I've never heard the term African-British, nor Hispanic British or South-East Asian British.
But I have heard the term Greek-American and Armenian-American ALL the time from that side of my family.
I think it has a lot to do with personal feelings of heritage. A lot of minorities seem to prefer the hyphenated terms maybe because they never felt any affinity to the US as a home. I don't immediately see how the could feel such an affinity towards a place/country/continent they 've never been to, but hey... it's just how they feel I guess.
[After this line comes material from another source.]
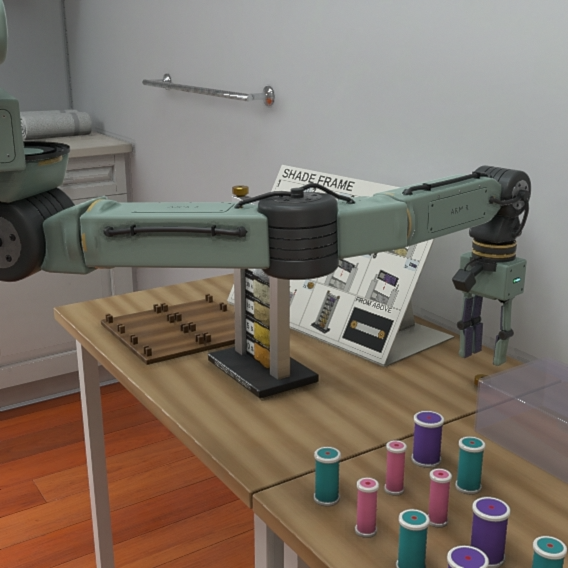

I don't understand it, but neither do I understand how some people like Harry Potter and Lord of the Rings.
The only reason I call myself Greek/British is because I actually grew up and lived in both countries, so I do feel that I'm part of both (just in case my dual nationality and two passports weren't confirmation enough for some...), but I would never refer to myself as "Scottish" or "Irish" just because my maternal grandparents were from there. I'll identify my ethnicity as such but not my personal feelings of cultural identity.
That's why i don't bother with ethnic titles, all they do is create more barriers and labels. Nationality is a social construct based entirely on geographical restrictions that will some day be gone. I'm a human being first, a man second and a Caucasian Greek Brit last.